隠居日録

2016年(世にいう平成28年)、発作的に会社を辞め、隠居生活に入る。日々を読書と散歩に費やす

世界の終わりの天文台

リリー・ブルックス=ダルトンの世界の終わりの天文台 (原題 Good Morning, Midnight)を読んだ。この小説はカナダの北極圏にあるバーボー天文台オーガスティン・ロフタスの物語と人類初の木星有人探査船アイテルの搭乗員のサリー・サリバンの物語が交互に語られる。
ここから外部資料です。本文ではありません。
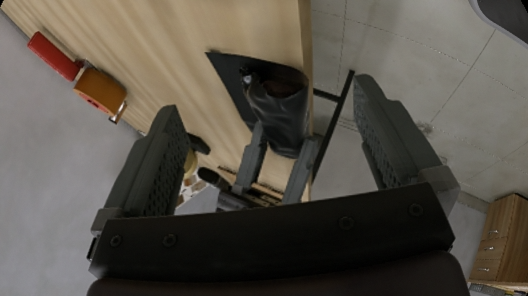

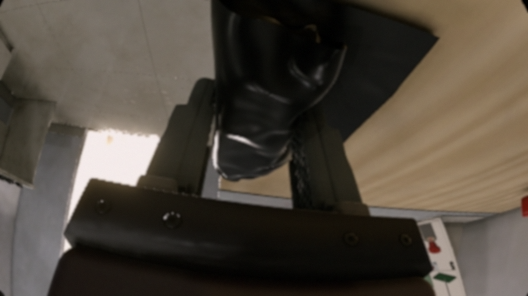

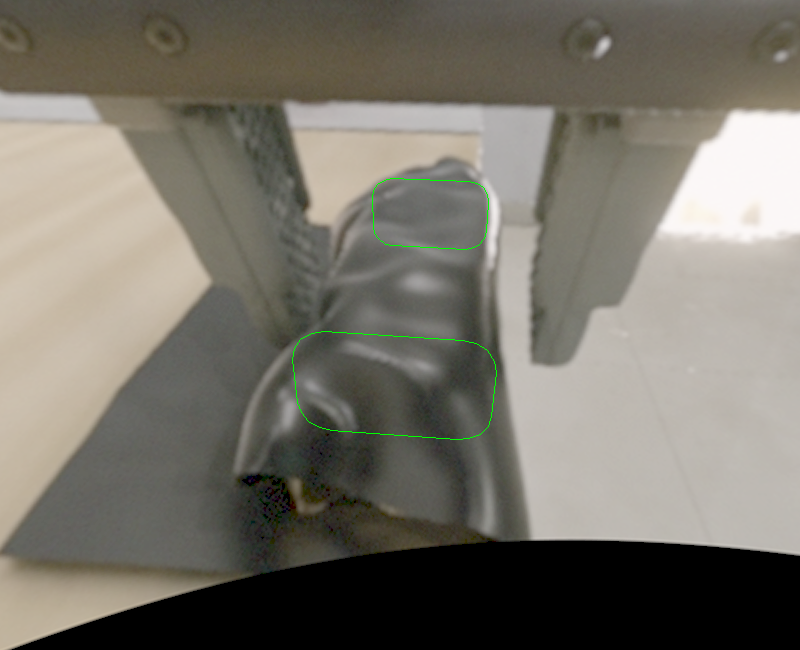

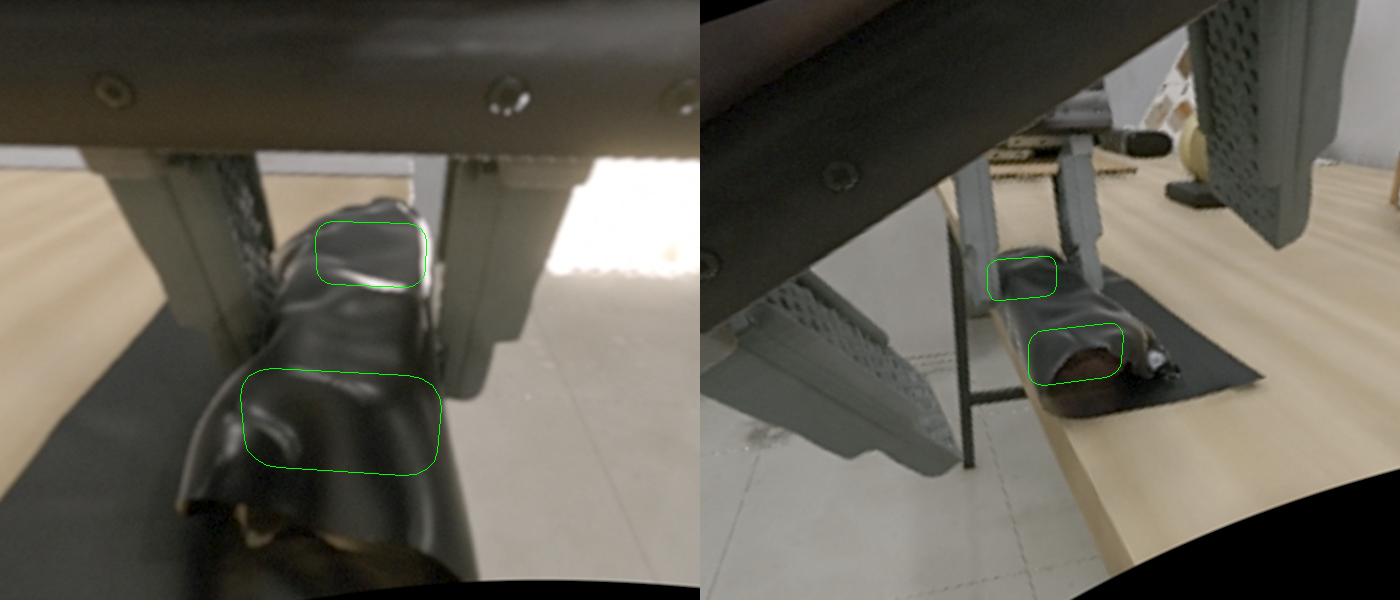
バーボー天文台に自らの意思で残った年老い天文学者であるオーガスティン・ロフタス。外の世界で何か破壊的な出来事が進行し、12名いた研究者はオーガスティン以外は皆撤収命令に従って、天文台を離れていった。そして、みんながいなくなった天文台で、オーガスティンは一人の少女を発見した。名前はアイリスという。最初は何かの手違いで、彼女が置き去りにされたと思ったのだが、いつまでたっても、誰も迎えに来ず、二人は外で何が進行しているかわからない奇妙な状態で共同生活を送ることになった。アイリスは無口であまりしゃべらないので、オーガスティンは自分の現在の状況、そして今までの人生を振り返ることとなる。彼の母親は心の病のせいで、閉鎖病棟に入院することになってしまった。まだ、オーガスティンが幼い頃だった。かれは、若くして研究者として頭角を現していくが、その一方で私生活は荒んでいた。女性を誘惑しては、捨てるということを繰り返していたのだ。或る日、妊娠したことを告げだれたオーガスティンは、彼女に堕胎を迫り、それが受け入れられないとわかると、躊躇なく彼女の前から姿を消してしまった。しかし、そんな彼も、後年彼女の消息を調べ、娘が生まれたことを知ると、娘の誕生日にはプレゼントを贈るのだった。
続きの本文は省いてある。